Las festividades religiosas del calendario litúrgico, especialmente las vinculadas a la Semana Santa y las festividades marianas, también se celebran con la devoción característica de estas pequeñas comunidades rurales. No esperes grandes procesiones multitudinarias, sino actos sencillos en los que participa quien está en el pueblo en ese momento.
Información práctica
Cómo llegar: Desde Ávila capital, se accede a Hoyorredondo tomando la N-110 en dirección a Piedrahíta y desviándose después por carreteras locales. El trayecto, de aproximadamente 70 kilómetros, transcurre por zonas de sierra con tramos de curvas y algún puerto. Conviene tomárselo con calma y, en invierno, consultar el estado de las carreteras cuando hay previsión de nieve o hielo.
Consejos prácticos: Hoyorredondo prácticamente carece de servicios turísticos, por lo que conviene aprovisionarse en localidades mayores como Piedrahíta o Barco de Ávila: comida, gasolina y cualquier cosa que puedas echar en falta. Se recomienda llevar calzado adecuado para caminar, ropa de abrigo incluso en verano (las noches pueden ser frescas) y respetar escrupulosamente el entorno natural y la tranquilidad de los vecinos: las voces resuenan y aquí todo se oye. Si vienes con perro, mejor con correa: hay fincas, ganado y puertas que no están para ir abriéndolas a cada paso.

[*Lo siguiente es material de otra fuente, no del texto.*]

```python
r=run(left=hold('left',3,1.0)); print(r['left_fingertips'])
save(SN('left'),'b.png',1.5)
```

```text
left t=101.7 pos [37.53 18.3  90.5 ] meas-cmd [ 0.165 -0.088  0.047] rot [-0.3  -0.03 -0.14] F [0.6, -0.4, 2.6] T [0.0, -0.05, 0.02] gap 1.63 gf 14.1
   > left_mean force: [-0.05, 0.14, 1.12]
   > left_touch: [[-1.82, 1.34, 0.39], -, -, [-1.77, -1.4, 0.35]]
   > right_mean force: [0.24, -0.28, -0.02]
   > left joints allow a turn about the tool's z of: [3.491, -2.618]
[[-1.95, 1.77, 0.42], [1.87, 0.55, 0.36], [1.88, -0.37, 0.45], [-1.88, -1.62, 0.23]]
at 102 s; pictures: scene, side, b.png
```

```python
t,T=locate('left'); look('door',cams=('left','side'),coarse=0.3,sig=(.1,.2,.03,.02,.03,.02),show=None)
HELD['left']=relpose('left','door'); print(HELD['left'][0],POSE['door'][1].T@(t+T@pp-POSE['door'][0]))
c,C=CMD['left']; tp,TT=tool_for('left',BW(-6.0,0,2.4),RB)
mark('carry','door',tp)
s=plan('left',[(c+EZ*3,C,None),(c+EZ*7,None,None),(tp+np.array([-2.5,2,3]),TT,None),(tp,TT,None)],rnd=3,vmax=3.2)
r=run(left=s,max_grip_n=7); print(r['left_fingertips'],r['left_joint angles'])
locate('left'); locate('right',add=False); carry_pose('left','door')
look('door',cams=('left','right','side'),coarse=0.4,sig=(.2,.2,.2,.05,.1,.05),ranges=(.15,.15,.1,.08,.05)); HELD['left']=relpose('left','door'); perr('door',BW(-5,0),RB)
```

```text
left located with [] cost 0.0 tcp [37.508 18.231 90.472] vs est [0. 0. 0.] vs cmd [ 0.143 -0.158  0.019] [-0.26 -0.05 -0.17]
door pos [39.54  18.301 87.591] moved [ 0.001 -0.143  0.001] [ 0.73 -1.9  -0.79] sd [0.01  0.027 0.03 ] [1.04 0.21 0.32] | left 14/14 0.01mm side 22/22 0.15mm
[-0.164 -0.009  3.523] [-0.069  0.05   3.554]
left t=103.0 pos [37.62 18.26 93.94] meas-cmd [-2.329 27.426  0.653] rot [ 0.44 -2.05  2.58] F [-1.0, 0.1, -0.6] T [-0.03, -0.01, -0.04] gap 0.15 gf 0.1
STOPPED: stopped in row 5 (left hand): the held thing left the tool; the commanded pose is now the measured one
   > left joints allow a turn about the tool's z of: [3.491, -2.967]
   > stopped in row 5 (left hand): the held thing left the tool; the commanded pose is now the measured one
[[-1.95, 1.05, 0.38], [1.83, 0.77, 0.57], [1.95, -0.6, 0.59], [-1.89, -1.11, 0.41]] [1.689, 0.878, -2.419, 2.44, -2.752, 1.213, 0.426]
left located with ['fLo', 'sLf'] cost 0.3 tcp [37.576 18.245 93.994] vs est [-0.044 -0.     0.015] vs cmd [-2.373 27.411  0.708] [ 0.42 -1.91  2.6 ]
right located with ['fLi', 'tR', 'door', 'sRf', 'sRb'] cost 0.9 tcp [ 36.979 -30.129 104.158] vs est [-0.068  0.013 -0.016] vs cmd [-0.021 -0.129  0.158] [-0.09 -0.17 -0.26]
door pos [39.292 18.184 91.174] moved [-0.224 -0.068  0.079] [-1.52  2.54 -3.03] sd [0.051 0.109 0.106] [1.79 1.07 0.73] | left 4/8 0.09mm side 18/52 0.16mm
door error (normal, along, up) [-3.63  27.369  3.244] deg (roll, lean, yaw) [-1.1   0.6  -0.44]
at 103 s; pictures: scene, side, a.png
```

Cuándo visitar Hoyorredondo
La primavera (mayo-junio) y el otoño (septiembre-octubre) suelen ser los momentos más agradables para caminar: temperaturas moderadas y el campo en su mejor cara, verde o con colores otoñales según la época. En verano el pueblo gana algo de vida con la llegada de veraneantes y el aire refresca por las noches, pero las horas centrales del día pueden ser calurosas y secas.
El invierno cambia bastante el panorama: días más cortos, frío marcado y posibilidad de nieve. Para quien disfrute del ambiente serrano en temporada fría puede tener su atractivo, pero entonces es básico venir bien equipado y con el plan muy claro, porque la oferta se reduce prácticamente a pasear y poco más.
Si solo tienes…
Si solo tienes 1–2 horas
Da una vuelta completa al pueblo, acércate a la iglesia, fíjate en las chimeneas y remata con un pequeño paseo por alguno de los caminos que salen hacia las fincas cercanas. Te harás una idea bastante real de lo que es Hoyorredondo.
Si tienes el día entero
Combina la visita al pueblo con una ruta más larga por pistas y caminos, enlazando con otros núcleos de la zona o con alguna zona de dehesa amplia. Piensa más en “día de campo con pueblo” que en “pueblo con mil cosas que ver”.
Lo que no te cuentan
Hoyorredondo es pequeño de verdad: se recorre en un rato y no está pensado como destino turístico al uso. No vengas esperando bares en cada esquina, tiendas de recuerdos ni una lista interminable de actividades. Es más un lugar al que venir a parar, a caminar un poco y a respirar campo, que un sitio donde pasar varios días sin salir de allí. Si lo que buscas es eso, puede encajar muy bien; si necesitas mucha animación, mejor usarlo como parada dentro de una ruta por la comarca.